2015-12-09 Thread Karl Denninger
I doubt very much that's involved; I have multiple production systems
with dynamic_write_buffer turned on and I've yet to see a panic from
periodic activity or anything like it.

The only panic I've got open right now that's related to ZFS happens
during a send/receive backup and it's able to be reproduced only with
difficulty (it looks to be a problem in snapshot management as I've
isolated it fairly well but haven't yet found the root cause) -- and it
can be coaxed out of a bare "clean" -STABLE install with no ZFS patches
in at all.  (The codepath that results in the panic doesn't have a
logical connection to that patch, but I tested without it anyway just to
make sure.)

On 12/9/2015 15:15, Dustin Wenz wrote:
> Are you by chance using the ARC patch from this PR?
>
> https://bugs.freebsd.org/bugzilla/show_bug.cgi?id=187594
>
> Do you have a vfs.zfs.dynamic_write_buffer tunable defined, if so, what is it 
> set to?
>
>   - .Dustin
>
>
>> On Dec 9, 2015, at 3:51 AM, Alexander Leidinger  
>> wrote:
>>
>> On Wed, 09 Dec 2015 09:38:07 +0100
>> Miroslav Lachman <000.f...@quip.cz> wrote:
>>
>>> Alexander Leidinger wrote on 12/09/2015 09:00:
 Does this ring a bell for someone or any ideas before I try to hunt
 this down?
>>> The same problem was reported yesterday on Stable
>>>
>>> Periodic jobs triggering panics in 10.1 and 10.2
>>> https://lists.freebsd.org/pipermail/freebsd-stable/2015-December/083807.html
>>>
>>> Also ZFS with jails.
>> The above mail has a backtrace involving ZFS.
>>
>> I'm running the periodic scripts serially now, 8 out of 14 already
>> finished without issues.
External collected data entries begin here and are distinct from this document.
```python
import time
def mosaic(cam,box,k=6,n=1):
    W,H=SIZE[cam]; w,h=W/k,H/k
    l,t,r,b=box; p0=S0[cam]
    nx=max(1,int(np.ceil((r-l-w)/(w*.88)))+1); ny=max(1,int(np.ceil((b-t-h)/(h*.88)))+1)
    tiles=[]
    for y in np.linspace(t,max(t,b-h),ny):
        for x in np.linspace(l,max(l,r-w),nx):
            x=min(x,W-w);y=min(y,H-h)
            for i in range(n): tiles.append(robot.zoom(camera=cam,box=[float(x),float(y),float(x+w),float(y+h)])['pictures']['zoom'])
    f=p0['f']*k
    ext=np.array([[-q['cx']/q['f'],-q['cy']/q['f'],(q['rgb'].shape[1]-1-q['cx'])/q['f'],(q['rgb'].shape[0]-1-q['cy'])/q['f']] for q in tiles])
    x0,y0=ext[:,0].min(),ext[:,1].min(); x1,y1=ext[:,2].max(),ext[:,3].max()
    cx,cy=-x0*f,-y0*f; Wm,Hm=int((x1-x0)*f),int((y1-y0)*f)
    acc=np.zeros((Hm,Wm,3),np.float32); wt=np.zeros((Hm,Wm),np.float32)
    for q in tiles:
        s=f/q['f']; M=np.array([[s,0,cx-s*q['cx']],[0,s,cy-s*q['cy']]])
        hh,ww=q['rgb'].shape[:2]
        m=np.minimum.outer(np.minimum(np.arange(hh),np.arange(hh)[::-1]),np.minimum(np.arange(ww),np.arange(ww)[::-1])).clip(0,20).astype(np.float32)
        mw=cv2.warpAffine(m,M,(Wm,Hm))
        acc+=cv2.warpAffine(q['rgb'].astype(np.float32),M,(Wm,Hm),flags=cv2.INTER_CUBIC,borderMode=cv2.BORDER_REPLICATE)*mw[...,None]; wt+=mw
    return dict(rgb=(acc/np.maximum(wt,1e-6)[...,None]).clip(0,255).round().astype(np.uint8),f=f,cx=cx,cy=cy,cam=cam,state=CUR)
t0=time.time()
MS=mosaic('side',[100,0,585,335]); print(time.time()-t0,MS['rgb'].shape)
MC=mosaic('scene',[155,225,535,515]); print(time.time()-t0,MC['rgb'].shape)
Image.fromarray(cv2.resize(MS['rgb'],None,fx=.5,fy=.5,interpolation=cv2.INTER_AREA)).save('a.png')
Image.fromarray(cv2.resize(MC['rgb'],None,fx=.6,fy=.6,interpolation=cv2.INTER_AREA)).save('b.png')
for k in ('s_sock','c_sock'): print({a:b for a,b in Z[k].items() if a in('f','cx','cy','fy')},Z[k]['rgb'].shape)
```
Smells like a concurrency issue. I would
>> assume it's something introduced between 5 and 1 month ago and MFCed
>> back to 10.
>>
>> Does this ring a bell for someone on fs@?
>>
>> Bye,
>> Alexander.
>>
>> -- 
>> http://www.Leidinger.net alexan...@leidinger.net: PGP 0xC773696B3BAC17DC
>> http://www.FreeBSD.orgnetch...@freebsd.org  : PGP 0xC773696B3BAC17DC
>> ___
>> freebsd-stable@freebsd.org mailing list
>> https://lists.freebsd.org/mailman/listinfo/freebsd-stable
>> To unsubscribe, send any mail to "freebsd-stable-unsubscr...@freebsd.org"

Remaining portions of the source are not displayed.